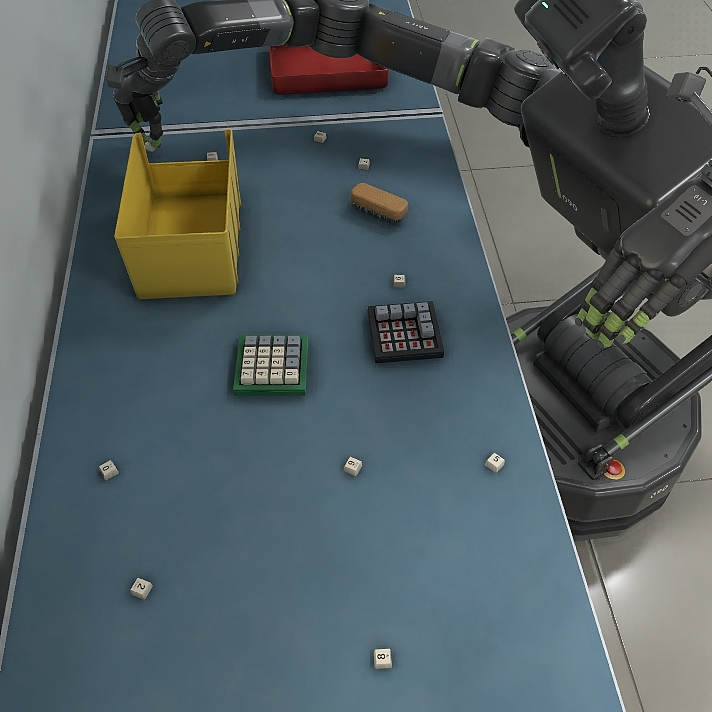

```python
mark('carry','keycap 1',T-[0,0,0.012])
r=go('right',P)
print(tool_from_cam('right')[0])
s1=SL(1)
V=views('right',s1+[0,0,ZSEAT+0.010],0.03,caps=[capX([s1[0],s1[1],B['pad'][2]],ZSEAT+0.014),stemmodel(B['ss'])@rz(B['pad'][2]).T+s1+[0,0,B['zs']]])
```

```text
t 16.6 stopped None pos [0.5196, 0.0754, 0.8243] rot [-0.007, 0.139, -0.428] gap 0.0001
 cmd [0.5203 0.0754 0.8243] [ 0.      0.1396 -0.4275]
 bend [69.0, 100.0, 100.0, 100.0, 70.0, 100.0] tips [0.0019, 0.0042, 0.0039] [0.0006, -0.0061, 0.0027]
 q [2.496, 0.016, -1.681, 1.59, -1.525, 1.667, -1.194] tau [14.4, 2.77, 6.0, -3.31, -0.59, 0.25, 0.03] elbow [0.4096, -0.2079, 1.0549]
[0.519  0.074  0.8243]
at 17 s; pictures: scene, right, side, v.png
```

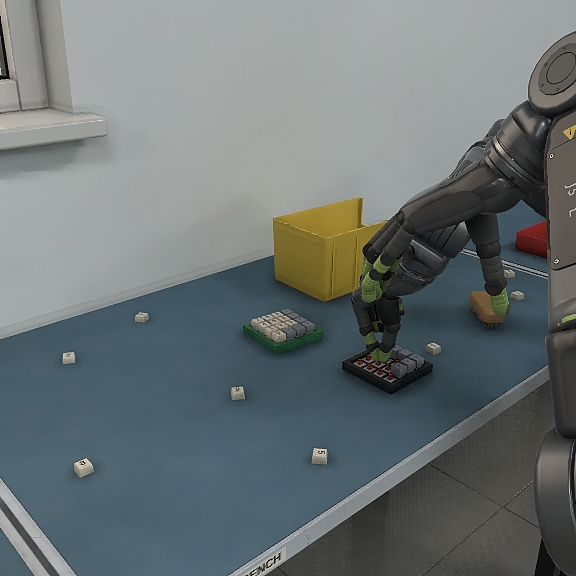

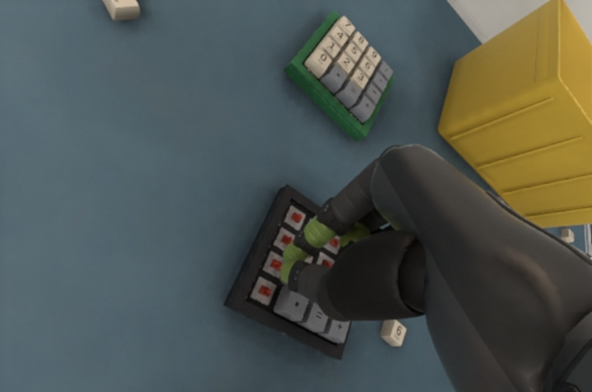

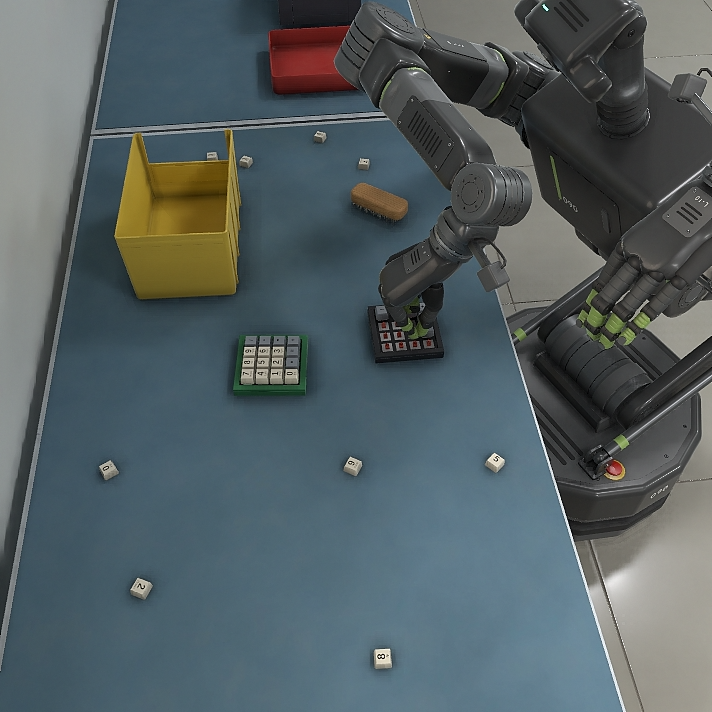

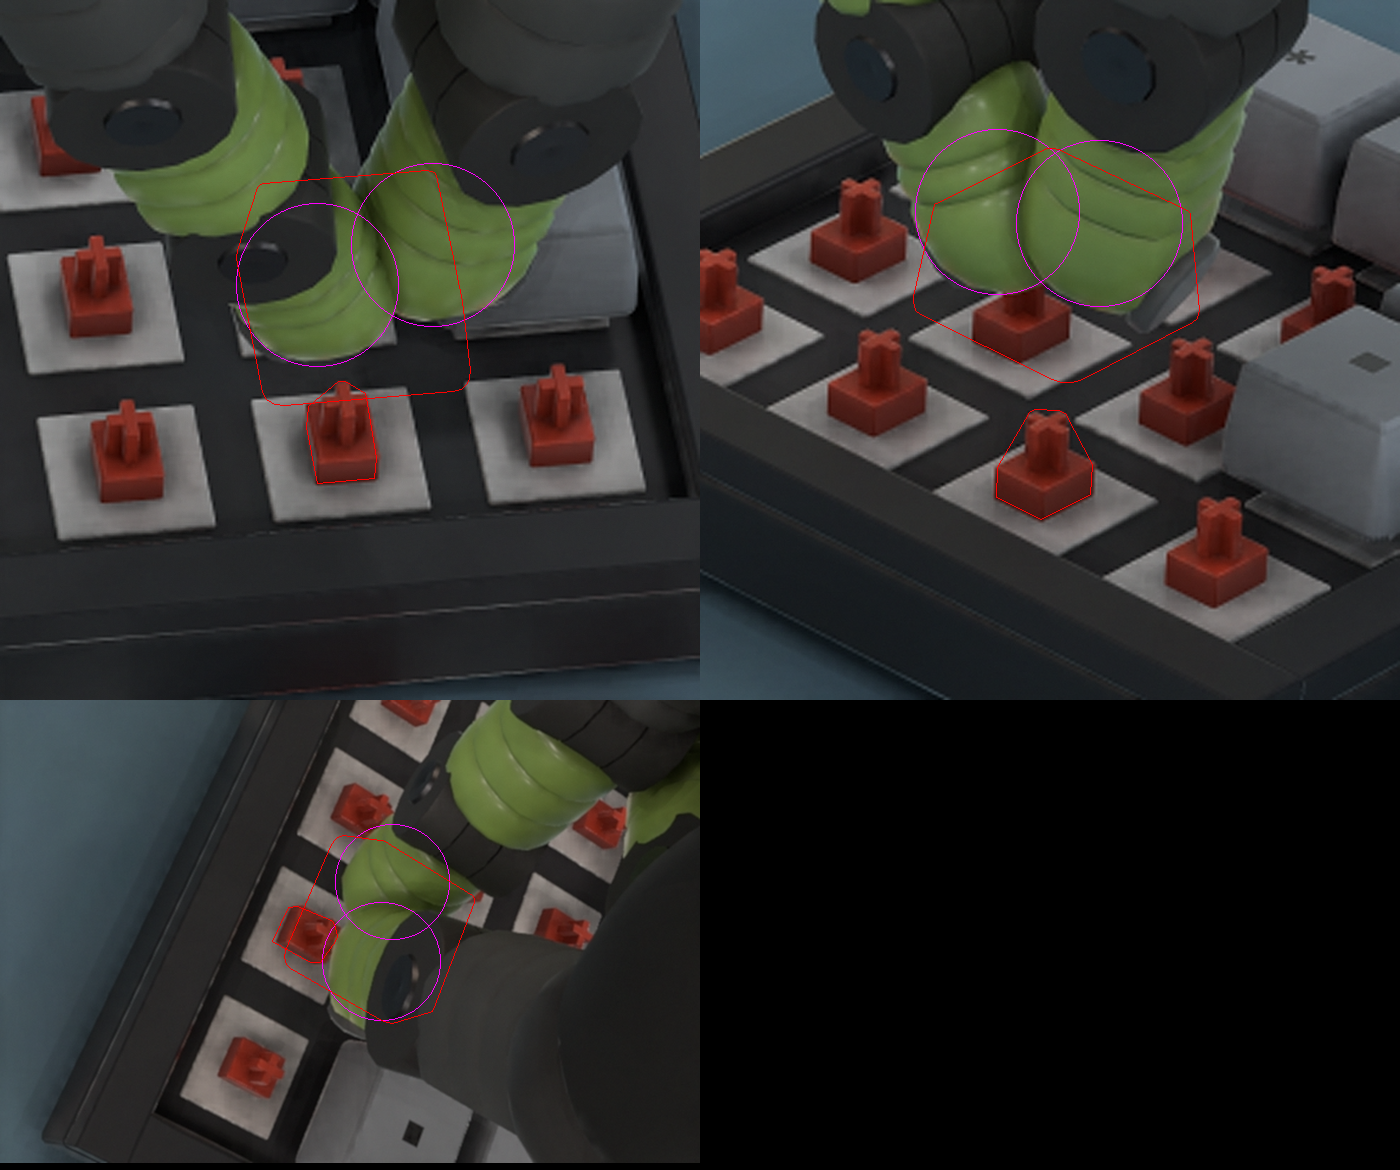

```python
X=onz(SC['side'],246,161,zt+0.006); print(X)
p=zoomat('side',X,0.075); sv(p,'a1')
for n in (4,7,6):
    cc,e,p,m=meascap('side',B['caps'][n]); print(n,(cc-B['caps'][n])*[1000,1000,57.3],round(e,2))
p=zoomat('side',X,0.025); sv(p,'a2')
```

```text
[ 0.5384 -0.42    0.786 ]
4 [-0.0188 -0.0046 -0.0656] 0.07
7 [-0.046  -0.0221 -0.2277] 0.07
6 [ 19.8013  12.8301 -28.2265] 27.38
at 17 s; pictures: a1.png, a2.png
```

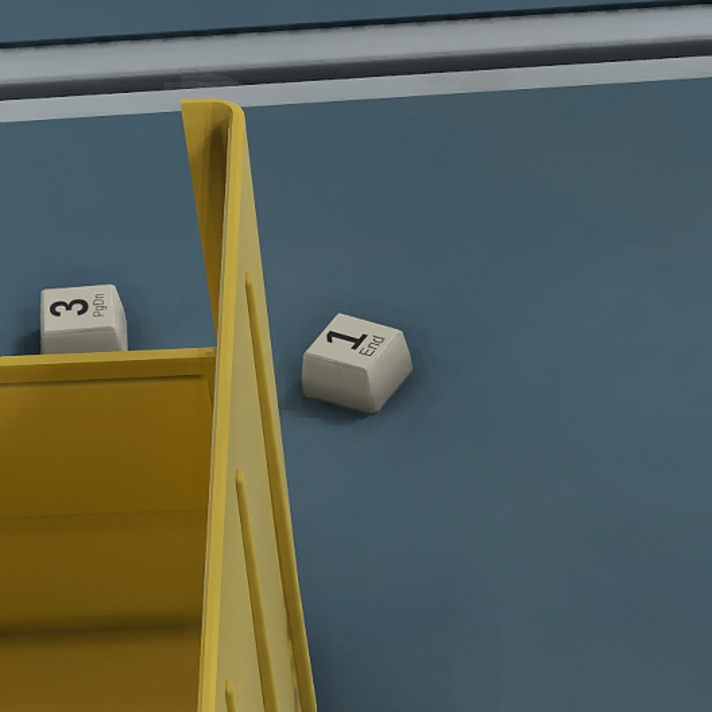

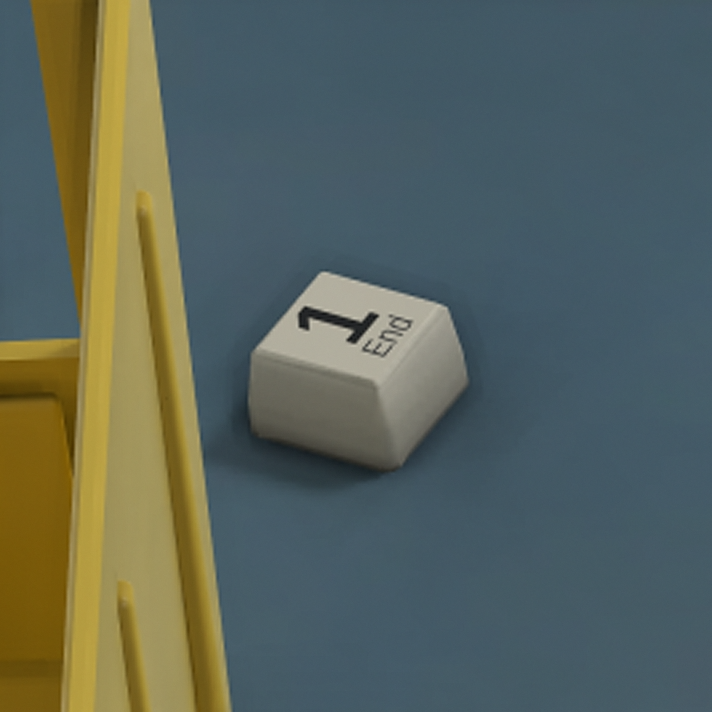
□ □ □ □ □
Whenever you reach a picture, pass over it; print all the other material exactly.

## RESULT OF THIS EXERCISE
```python
mark('carry','keycap 1',T-[0,0,0.012])
r=go('right',P)
print(tool_from_cam('right')[0])
s1=SL(1)
V=views('right',s1+[0,0,ZSEAT+0.010],0.03,caps=[capX([s1[0],s1[1],B['pad'][2]],ZSEAT+0.014),stemmodel(B['ss'])@rz(B['pad'][2]).T+s1+[0,0,B['zs']]])
```

```text
t 16.6 stopped None pos [0.5196, 0.0754, 0.8243] rot [-0.007, 0.139, -0.428] gap 0.0001
 cmd [0.5203 0.0754 0.8243] [ 0.      0.1396 -0.4275]
 bend [69.0, 100.0, 100.0, 100.0, 70.0, 100.0] tips [0.0019, 0.0042, 0.0039] [0.0006, -0.0061, 0.0027]
 q [2.496, 0.016, -1.681, 1.59, -1.525, 1.667, -1.194] tau [14.4, 2.77, 6.0, -3.31, -0.59, 0.25, 0.03] elbow [0.4096, -0.2079, 1.0549]
[0.519  0.074  0.8243]
at 17 s; pictures: scene, right, side, v.png
```





```python
X=onz(SC['side'],246,161,zt+0.006); print(X)
p=zoomat('side',X,0.075); sv(p,'a1')
for n in (4,7,6):
    cc,e,p,m=meascap('side',B['caps'][n]); print(n,(cc-B['caps'][n])*[1000,1000,57.3],round(e,2))
p=zoomat('side',X,0.025); sv(p,'a2')
```

```text
[ 0.5384 -0.42    0.786 ]
4 [-0.0188 -0.0046 -0.0656] 0.07
7 [-0.046  -0.0221 -0.2277] 0.07
6 [ 19.8013  12.8301 -28.2265] 27.38
at 17 s; pictures: a1.png, a2.png
```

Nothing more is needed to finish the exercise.